Мои тени невменяемы, к сожаленью.

Я себе, пожалуй, отблески сотворю.

 

Что со мной не бывает...

Что со мной не бывает – не убивает, а что убивает – становится драгоценным, я прячу его, как мякоть, под плотной цедрой, поэтому меня и не убывает.

 

А на кухне чай остыл...

А на кухне чай остыл, недопитый чай, этот год почти прошел, если верить дате… И молчат они, и ангелы их молчат. Помолчи и ты, не стоит напоминать им. Если ты уйдешь, я буду сидеть, пока в тишине шаги не станут перерождаться в шорох неба, что царапают облака, не умея безболезненно расставаться. По ночам в подъезде беспомощен, как слепой, в темноте слова похожи на птичий клекот…

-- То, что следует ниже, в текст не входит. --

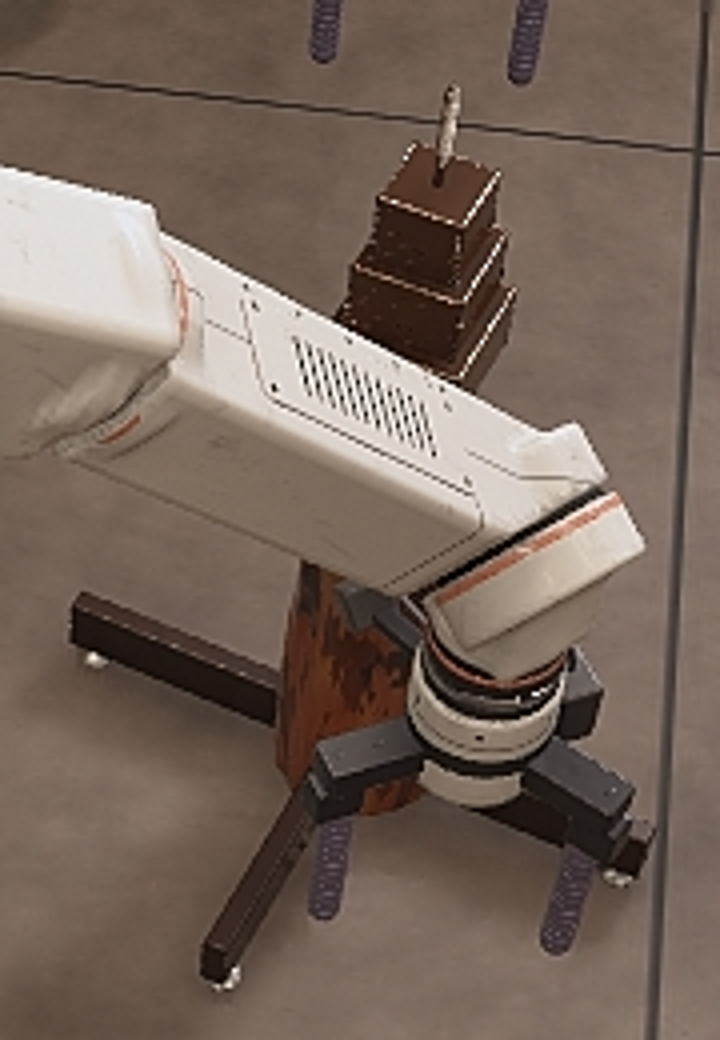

Если ты сейчас оступишься – Бог с тобой. Продолжай спускаться, до выхода два пролета.

 

Не пиши мое имя...

Не пиши мое имя, оно состоит из тех отличительных знаков, коими отмечают переживших блокаду времени в пустоте и оставивших одиночество за плечами. Не пиши мое имя пером моего крыла на осеннем асфальте, сумрачном перепутье, не пиши мое имя. Я у тебя была, чтобы ты оказался там, где меня не будет. Там и воздух иной, и зима наступает так, словно цвет отменили и сделали воду пресной, там другая с тобой просыпается по утрам, смотрит в твой объектив, смеется, повысив резкость диссонанса, смущаясь, пытается что-то снять, неумело целует родинку на ключице…

Не пиши мое имя. Не вспоминай меня.

Слишком многое может осенью приключиться.

 

Спи, мой хороший...

Спи, мой хороший. Я снюсь тебе, и пока сон твой глубок, и полночь стоит на страже, я напряженным кончиком языка каждую венку твою обвожу и глажу, запоминая изгибы и находя в коже упругой теплые точки неги…

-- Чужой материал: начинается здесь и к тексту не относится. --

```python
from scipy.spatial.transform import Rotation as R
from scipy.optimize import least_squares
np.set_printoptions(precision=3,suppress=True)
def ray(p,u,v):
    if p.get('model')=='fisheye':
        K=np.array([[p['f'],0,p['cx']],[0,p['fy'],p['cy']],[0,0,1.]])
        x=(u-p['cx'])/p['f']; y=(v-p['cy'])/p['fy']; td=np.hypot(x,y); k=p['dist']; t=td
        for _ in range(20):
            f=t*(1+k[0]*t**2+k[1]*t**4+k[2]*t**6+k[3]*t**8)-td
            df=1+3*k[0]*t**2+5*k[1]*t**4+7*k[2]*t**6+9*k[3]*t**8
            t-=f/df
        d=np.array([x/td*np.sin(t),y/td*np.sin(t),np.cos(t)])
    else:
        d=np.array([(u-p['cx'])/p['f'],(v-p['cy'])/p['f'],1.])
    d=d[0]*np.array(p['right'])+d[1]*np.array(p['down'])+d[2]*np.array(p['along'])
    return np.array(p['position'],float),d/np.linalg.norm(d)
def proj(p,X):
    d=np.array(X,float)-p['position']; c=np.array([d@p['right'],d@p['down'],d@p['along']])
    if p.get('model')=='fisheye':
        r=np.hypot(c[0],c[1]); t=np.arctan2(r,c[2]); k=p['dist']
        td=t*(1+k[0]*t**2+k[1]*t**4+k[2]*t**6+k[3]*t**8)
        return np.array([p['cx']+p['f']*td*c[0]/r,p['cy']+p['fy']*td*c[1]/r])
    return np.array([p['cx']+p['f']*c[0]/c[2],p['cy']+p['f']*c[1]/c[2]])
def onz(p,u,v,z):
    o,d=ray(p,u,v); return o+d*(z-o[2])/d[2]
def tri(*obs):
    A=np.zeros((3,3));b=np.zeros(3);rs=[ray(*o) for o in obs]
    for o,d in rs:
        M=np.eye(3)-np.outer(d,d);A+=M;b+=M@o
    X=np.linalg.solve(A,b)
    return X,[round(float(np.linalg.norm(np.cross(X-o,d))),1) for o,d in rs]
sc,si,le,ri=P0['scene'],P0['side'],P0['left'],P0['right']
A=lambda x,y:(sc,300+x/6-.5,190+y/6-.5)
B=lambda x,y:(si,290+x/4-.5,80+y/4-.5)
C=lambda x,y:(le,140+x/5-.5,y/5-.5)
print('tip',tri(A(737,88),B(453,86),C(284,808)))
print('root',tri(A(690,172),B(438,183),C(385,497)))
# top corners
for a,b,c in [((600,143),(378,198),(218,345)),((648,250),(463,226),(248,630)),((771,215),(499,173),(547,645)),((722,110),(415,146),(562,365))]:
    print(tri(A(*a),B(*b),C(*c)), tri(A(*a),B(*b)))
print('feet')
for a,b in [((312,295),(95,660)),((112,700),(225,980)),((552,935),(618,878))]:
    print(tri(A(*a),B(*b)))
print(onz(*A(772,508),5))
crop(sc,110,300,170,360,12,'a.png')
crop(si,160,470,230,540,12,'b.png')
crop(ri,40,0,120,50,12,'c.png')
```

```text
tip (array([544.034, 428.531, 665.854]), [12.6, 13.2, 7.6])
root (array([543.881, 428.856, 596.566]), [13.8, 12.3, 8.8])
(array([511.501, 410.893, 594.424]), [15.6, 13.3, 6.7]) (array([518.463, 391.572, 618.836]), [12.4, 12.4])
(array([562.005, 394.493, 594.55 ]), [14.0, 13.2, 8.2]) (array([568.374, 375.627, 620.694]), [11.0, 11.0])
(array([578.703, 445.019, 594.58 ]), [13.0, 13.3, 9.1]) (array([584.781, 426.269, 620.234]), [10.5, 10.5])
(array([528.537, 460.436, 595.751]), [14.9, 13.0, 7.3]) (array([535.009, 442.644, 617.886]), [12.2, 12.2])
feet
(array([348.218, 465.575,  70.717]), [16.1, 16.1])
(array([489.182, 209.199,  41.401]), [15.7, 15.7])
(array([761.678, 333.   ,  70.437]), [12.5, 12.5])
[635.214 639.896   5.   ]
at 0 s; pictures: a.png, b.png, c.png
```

Так небо, устав от осени и дождя, к земле приникает, мечтая о первом снеге.

Я пробую снег.

 

Империя уличной девкой лежит под нами...

Империя уличной девкой лежит под нами, мы входим в нее с востока, неутомимо вторгаясь все глубже… И я измеряю днями шаги по знакомым пыльным дорогам Рима. Мы не были здесь полгода, как псы окраин, границы ее охраняли, беря на веру законы Империи, где человек играет лишь роль человека в доспехах легионера.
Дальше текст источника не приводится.